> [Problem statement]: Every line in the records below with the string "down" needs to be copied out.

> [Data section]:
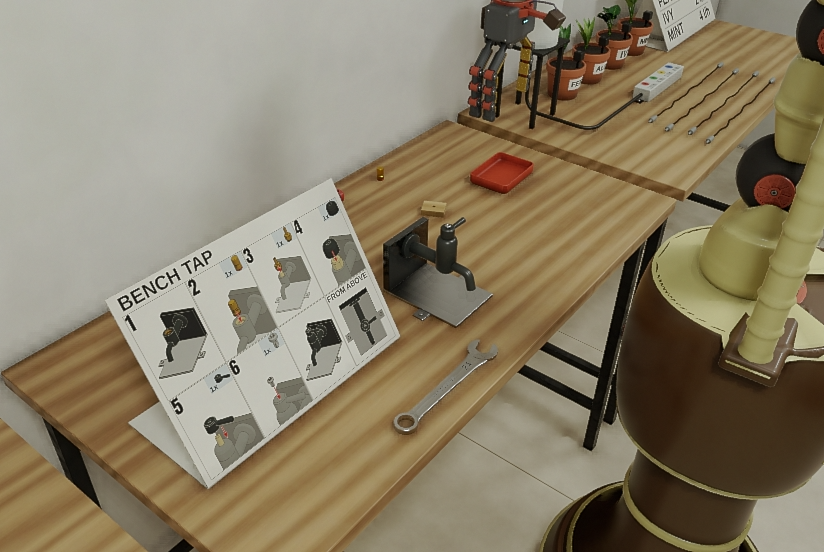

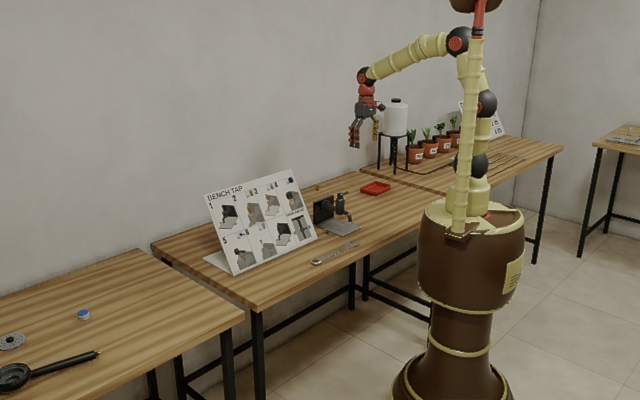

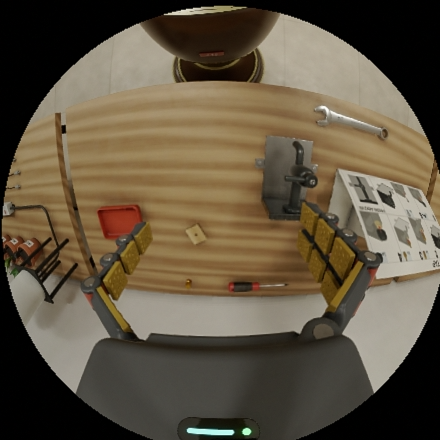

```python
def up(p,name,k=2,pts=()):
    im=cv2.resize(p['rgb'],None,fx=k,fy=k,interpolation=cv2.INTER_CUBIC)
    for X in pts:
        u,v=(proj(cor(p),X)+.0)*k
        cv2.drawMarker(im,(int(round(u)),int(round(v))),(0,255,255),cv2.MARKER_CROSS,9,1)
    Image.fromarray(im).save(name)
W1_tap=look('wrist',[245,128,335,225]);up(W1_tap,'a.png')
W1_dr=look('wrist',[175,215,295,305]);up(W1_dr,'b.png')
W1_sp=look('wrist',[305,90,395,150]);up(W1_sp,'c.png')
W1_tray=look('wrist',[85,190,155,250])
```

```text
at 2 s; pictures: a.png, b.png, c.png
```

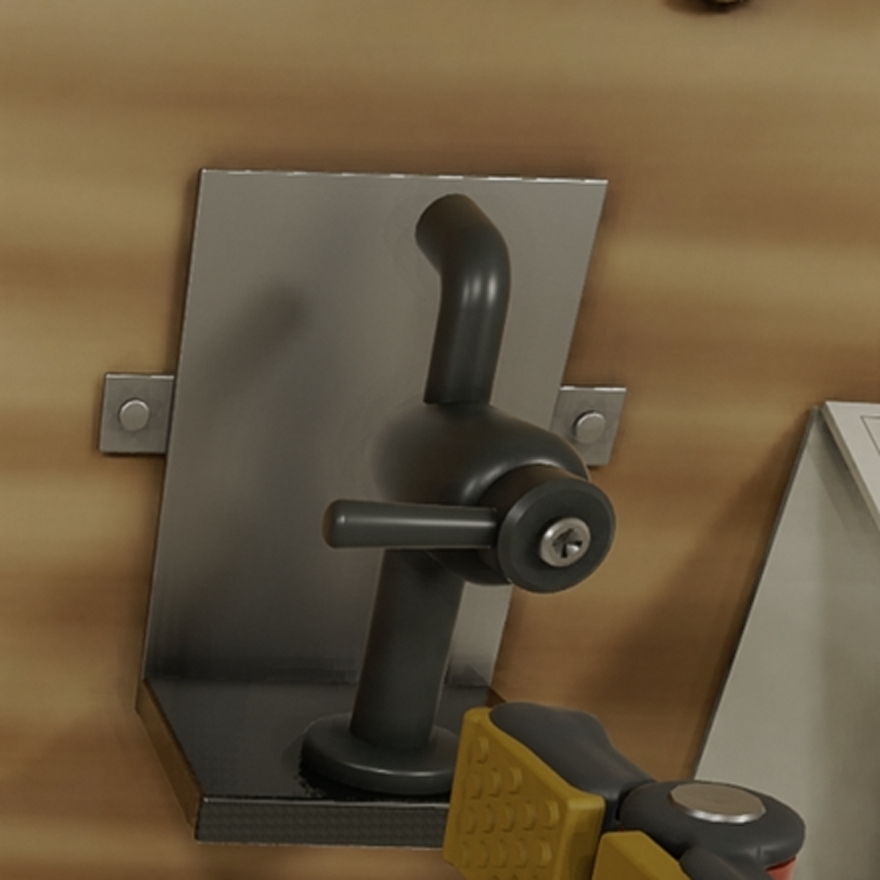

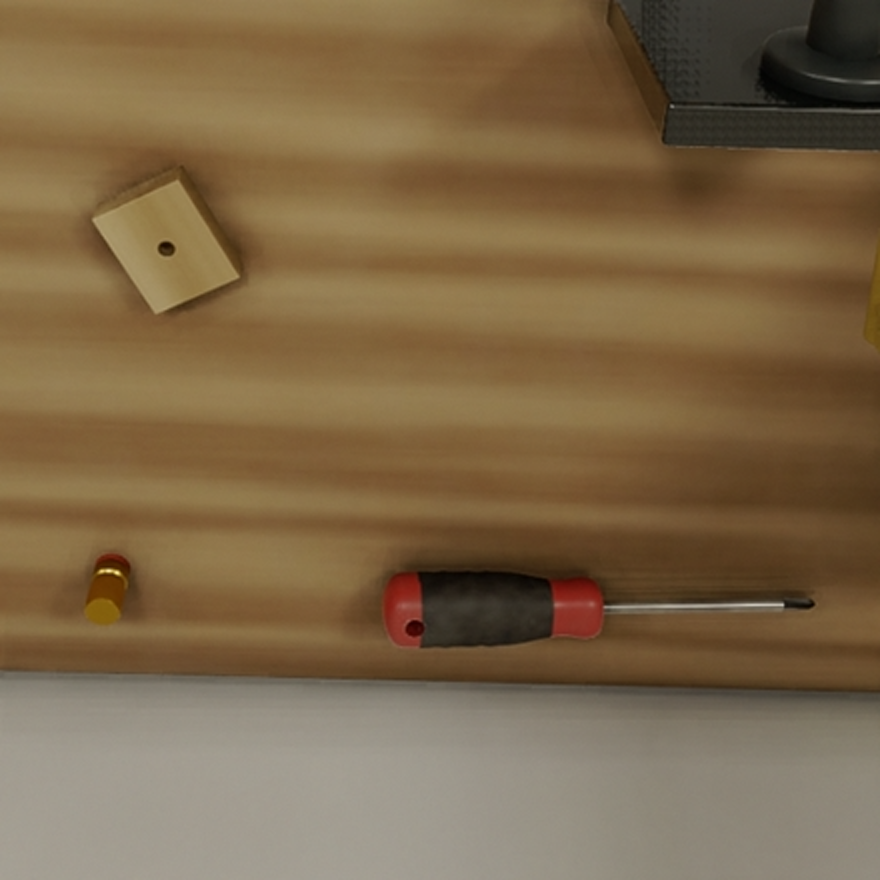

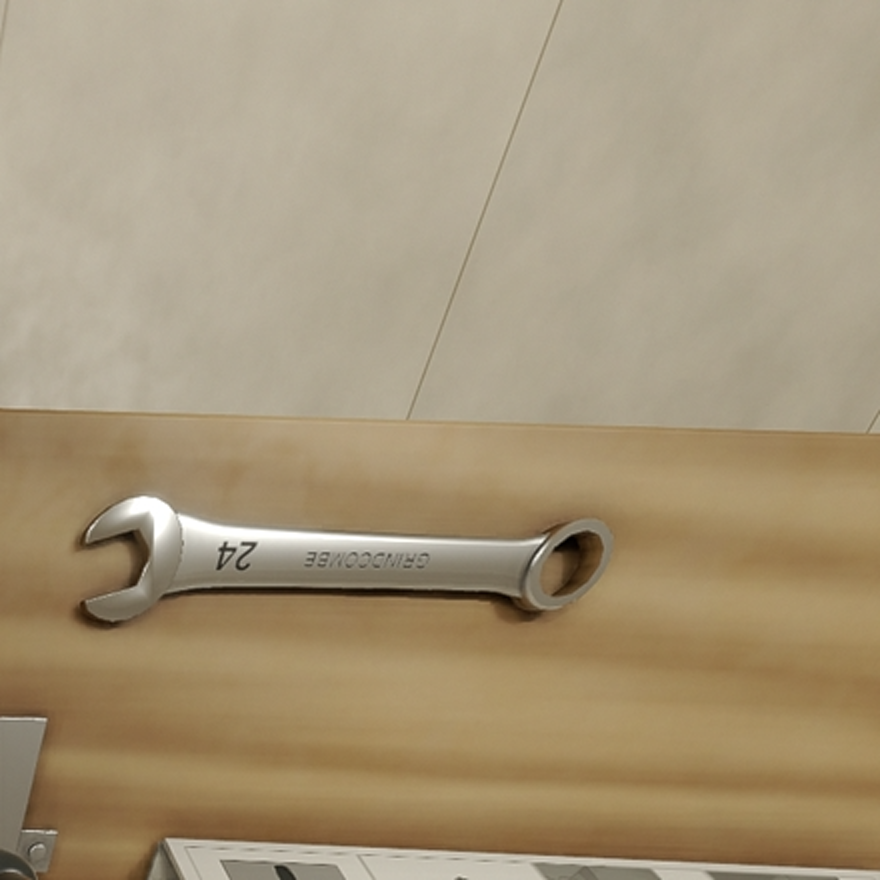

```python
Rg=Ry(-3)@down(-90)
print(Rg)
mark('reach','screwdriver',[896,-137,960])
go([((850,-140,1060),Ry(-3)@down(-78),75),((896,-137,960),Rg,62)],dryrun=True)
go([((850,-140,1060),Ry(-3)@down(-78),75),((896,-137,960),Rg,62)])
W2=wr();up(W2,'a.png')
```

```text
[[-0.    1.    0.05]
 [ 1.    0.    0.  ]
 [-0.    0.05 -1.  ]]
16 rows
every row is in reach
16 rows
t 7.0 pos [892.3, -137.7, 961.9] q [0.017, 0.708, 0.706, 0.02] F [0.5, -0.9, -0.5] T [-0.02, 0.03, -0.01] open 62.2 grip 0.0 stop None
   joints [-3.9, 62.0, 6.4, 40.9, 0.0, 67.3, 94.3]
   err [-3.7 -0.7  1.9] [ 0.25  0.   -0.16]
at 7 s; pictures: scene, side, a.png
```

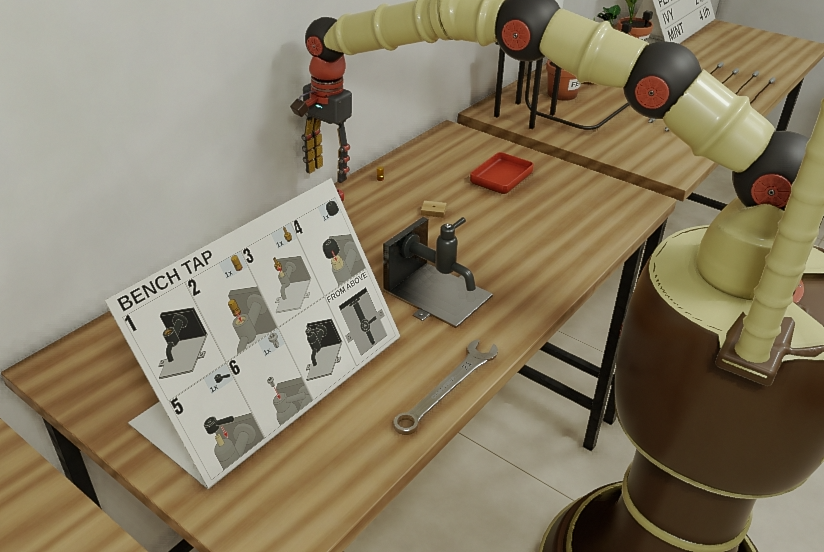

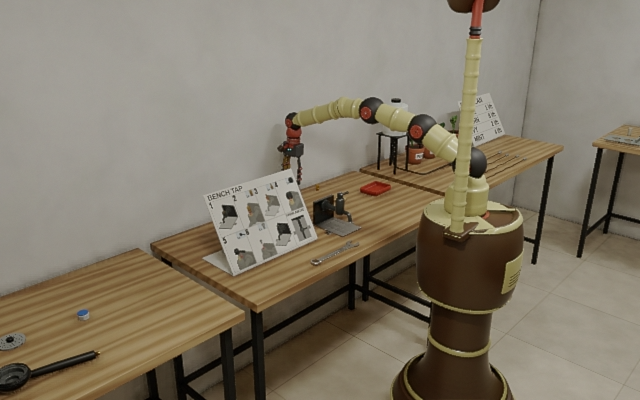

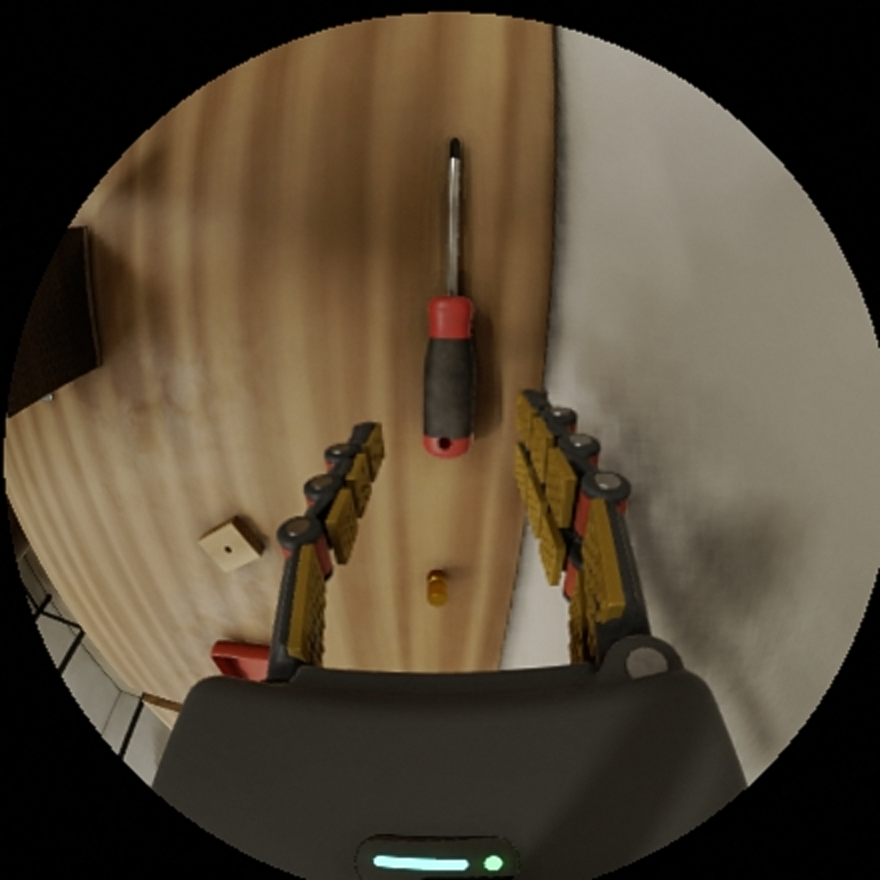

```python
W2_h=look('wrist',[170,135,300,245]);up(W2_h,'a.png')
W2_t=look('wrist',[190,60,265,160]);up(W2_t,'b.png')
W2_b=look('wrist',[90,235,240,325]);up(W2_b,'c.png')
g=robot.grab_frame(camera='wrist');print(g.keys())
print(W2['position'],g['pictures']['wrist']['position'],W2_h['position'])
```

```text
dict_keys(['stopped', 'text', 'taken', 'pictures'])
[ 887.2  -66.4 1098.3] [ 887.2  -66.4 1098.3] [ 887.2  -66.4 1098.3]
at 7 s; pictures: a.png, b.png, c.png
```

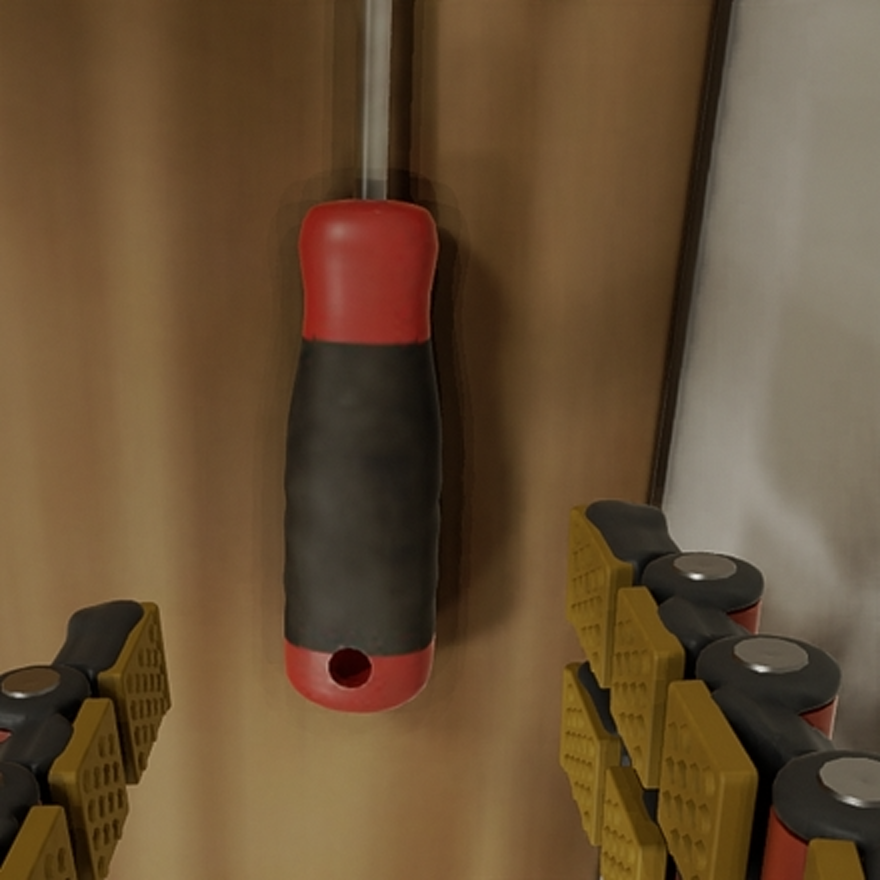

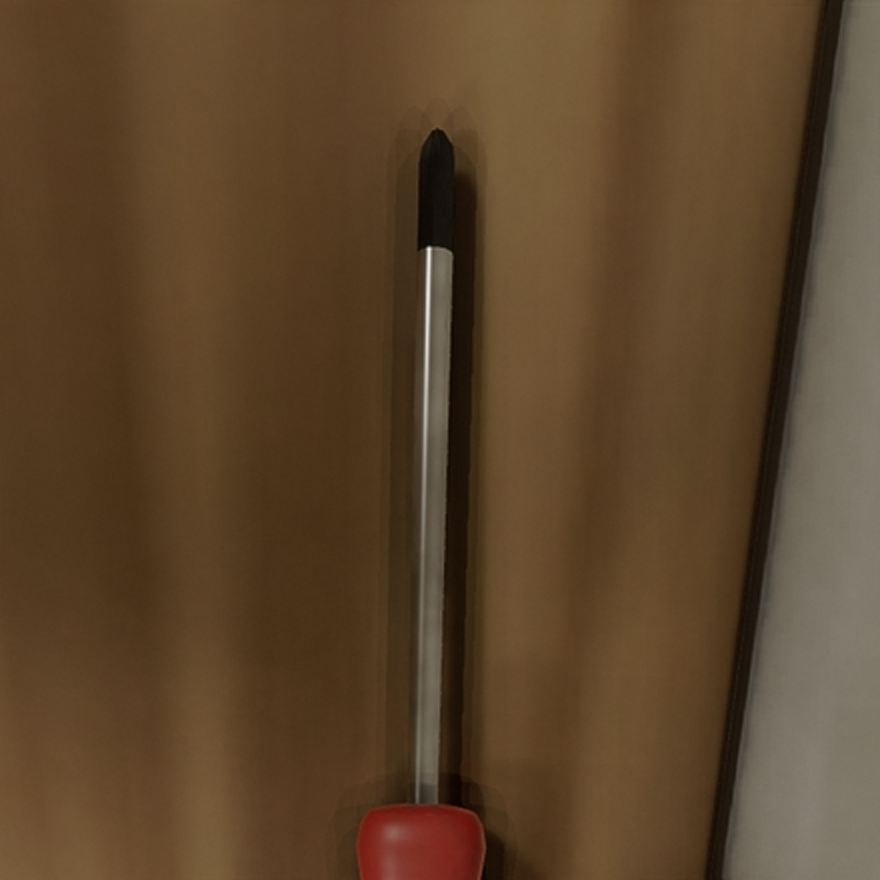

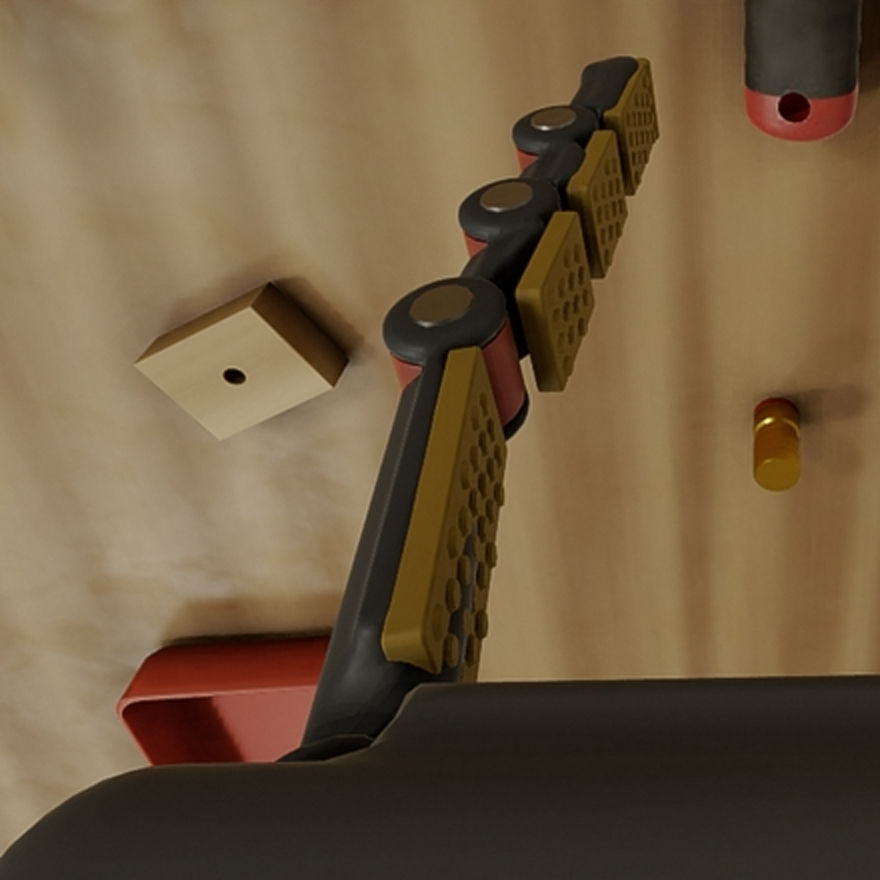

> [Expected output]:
Rg=Ry(-3)@down(-90)
go([((850,-140,1060),Ry(-3)@down(-78),75),((896,-137,960),Rg,62)],dryrun=True)
go([((850,-140,1060),Ry(-3)@down(-78),75),((896,-137,960),Rg,62)])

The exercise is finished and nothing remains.